Thursday, March 31, 2005

Ouch, that sunlight hurts! 

Deacon picks up the New York Times coverage of Columbia University's conclusion of an internal investigation of charges of faculty intimidation in Middle Eastern Studies. Their report says grievance procedures should be strengthened on campus because dealing with outside groups like Campus Watch is undesirable.

Their recommendations focus on this rather than their findings of intimidation by Professor Joseph Massad. From the Times:
The most credible, the committee found, was an incident involving Professor Joseph Massad, who was teaching a class on Palestinian and Israeli politics. According to the report, a student, Deena Shanker, recalled asking if it was true that Israel sometimes gave a warning before a bombing so that people would not be hurt. She said the professor blew up, telling her, "If you're going to deny the atrocities being committed against Palestinians, then you can get out of my classroom!"

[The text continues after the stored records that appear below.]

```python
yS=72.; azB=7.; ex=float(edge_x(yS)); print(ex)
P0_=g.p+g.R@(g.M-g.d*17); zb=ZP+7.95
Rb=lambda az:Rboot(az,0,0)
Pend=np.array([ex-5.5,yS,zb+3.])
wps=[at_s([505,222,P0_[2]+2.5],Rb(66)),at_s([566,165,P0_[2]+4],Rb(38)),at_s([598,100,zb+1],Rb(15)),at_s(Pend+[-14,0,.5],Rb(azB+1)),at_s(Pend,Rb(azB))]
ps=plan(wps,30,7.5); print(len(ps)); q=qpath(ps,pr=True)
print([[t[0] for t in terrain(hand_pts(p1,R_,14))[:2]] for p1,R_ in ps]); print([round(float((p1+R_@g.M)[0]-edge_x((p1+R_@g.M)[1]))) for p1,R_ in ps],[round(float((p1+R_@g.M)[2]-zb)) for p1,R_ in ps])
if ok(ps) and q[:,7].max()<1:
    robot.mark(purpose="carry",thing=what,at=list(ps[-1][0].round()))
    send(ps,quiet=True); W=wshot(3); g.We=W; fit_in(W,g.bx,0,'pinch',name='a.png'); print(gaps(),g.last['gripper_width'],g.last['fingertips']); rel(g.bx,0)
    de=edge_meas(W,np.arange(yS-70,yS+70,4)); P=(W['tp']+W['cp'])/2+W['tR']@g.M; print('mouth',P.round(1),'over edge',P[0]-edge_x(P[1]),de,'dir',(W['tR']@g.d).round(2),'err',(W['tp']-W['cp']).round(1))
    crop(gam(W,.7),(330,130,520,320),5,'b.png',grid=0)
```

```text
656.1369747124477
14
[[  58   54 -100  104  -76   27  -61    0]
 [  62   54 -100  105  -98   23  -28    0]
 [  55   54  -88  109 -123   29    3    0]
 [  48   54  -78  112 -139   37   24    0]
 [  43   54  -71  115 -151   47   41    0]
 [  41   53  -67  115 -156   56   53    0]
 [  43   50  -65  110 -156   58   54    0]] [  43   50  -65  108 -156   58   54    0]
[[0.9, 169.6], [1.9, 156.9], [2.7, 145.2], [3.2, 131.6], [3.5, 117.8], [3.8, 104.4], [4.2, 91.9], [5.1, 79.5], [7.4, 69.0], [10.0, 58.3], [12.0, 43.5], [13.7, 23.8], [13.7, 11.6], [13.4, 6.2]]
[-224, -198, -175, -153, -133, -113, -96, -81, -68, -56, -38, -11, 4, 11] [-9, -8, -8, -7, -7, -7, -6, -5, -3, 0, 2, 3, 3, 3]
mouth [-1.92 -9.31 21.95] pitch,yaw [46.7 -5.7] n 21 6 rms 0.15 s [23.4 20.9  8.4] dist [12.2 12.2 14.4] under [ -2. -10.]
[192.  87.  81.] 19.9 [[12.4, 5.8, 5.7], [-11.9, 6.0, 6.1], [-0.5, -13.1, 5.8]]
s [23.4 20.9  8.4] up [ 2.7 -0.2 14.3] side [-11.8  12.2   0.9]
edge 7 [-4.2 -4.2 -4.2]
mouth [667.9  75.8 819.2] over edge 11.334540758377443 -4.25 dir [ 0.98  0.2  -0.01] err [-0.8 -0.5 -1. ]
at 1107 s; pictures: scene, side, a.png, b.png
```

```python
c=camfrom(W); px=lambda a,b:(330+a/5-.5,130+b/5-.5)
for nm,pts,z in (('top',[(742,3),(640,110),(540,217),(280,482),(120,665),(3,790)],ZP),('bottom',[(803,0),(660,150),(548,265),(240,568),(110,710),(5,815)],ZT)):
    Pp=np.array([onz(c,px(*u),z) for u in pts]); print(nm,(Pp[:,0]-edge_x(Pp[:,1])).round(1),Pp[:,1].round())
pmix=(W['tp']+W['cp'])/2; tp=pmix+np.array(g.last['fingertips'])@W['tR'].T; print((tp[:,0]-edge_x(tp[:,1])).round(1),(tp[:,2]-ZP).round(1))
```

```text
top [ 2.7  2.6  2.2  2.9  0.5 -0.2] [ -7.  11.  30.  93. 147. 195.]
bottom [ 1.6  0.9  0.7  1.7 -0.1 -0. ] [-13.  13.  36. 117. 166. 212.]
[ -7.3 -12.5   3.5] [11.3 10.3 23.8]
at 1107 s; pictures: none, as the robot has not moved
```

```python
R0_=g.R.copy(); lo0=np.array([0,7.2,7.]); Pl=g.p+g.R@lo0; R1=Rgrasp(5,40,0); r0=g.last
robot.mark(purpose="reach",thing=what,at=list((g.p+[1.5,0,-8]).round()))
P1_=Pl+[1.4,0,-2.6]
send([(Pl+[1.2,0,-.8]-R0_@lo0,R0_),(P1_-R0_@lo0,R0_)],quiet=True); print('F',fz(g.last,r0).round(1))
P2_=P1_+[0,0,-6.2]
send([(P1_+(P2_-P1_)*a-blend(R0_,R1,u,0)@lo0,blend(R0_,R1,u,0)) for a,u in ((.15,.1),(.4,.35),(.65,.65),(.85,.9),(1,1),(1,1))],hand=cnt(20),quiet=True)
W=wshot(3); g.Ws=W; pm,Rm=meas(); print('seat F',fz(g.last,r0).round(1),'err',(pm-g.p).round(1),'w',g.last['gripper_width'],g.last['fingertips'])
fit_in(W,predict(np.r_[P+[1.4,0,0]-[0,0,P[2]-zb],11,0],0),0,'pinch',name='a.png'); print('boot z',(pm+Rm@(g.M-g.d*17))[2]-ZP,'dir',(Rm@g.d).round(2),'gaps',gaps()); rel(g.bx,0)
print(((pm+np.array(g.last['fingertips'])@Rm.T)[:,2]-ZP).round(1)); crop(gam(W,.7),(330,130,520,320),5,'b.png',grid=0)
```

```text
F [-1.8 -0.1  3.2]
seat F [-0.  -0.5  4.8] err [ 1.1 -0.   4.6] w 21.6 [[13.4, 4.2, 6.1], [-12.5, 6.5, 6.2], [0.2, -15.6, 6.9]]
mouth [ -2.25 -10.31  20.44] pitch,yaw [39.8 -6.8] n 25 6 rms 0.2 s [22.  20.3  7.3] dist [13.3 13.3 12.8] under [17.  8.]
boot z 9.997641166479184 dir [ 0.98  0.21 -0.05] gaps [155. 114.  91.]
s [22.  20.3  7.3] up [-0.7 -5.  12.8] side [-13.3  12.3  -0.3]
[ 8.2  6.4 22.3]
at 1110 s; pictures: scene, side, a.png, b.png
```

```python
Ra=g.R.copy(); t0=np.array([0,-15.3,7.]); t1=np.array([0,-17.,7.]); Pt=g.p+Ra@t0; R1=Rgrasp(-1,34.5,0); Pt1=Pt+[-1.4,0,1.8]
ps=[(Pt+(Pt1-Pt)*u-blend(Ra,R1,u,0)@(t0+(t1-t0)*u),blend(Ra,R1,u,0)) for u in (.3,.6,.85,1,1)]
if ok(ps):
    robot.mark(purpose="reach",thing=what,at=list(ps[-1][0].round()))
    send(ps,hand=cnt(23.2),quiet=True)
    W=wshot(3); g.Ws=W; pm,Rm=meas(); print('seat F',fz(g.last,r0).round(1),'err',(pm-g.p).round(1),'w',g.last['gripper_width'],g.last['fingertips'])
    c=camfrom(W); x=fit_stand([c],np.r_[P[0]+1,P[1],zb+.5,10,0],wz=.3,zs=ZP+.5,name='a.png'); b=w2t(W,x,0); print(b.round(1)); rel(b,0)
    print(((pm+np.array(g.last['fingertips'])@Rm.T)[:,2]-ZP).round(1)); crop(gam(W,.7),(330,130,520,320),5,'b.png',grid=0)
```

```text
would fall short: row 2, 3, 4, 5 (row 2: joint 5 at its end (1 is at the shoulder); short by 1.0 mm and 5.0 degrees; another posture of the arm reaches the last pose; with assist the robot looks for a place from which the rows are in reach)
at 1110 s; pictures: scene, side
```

The report said that the professor had "denied emphatically that this incident took place" and had told the committee that he would never ask a student to leave his class. And it said that others in the "particularly tense" class differed about whether the incident, which was never formally reported, had taken place.

But the committee said that in the end, it found the account "credible" and concluded that the professor's "rhetorical response to her query exceeded commonly accepted bounds by conveying that her question merited harsh public criticism."
Massad denies still the allegation. The other allegations -- one in which a student who identified himself at an off-campus event as a former Israeli soldier was asked by Massad how many Palestinians he had killed, the other a student told by another Middle Eastern studies prof that she could be a Semite because her eyes were green -- were not denied but neither rose to a level that the faculty committee thought inappropriate.

C. Across the spectrum of these concerns, we found no evidence of any statements made by the faculty that could reasonably be construed as anti-semitic. Professor Massad, for one, has been categorical in his classes concerning the unacceptability of anti-semitic views.

D. We found no evidence that students had been penalized for their views by receiving lower grades.
Oh. Thanks.

Instead the committee argues for better grievance procedures and banning "unregistered auditors" -- meaning Campus Watch or The David Project -- from the classrooms. In other words, not only do they wish to ignore the actions of these professors, they wish to seal up the classroom and keep out the eyes of the public. As I often say, cockroaches hate sunlight, and they will scream when it's applied. The students of Columbia deserve better than this report which offers them nothing more than a bigger complaint box and a promise that the box will be checked more regularly.

UPDATE: The desire for whitewash is more evident.

In an effort to manage favorable coverage of its investigation into the complaints, the university disclosed a summary of the committee's report only to the Columbia Spectator, the campus newspaper, and the New York Times. Those newspapers, sources indicated to The New York Sun last night, made an agreement with the central administration that they would not speak to the students who made the complaints against the professors.

The Sun obtained a copy of the report without the permission of the university administration. Last night, when a reporter from the Sun came to Low Library, the central administration building, for a copy of the report, a security guard threatened to arrest the reporter if she did not leave the building.

According to one student, senior Ariel Beery, one of the campus's most outspoken critics of the professors, a Columbia spokeswoman told him that students were not being shown the report yesterday "for your own good."


Beery was interviewed and says the report didn't cover many of the incidents that student brought forward during the investigation.

Nat Hentoff is right: Columbia is still unbecoming. And unforthcoming.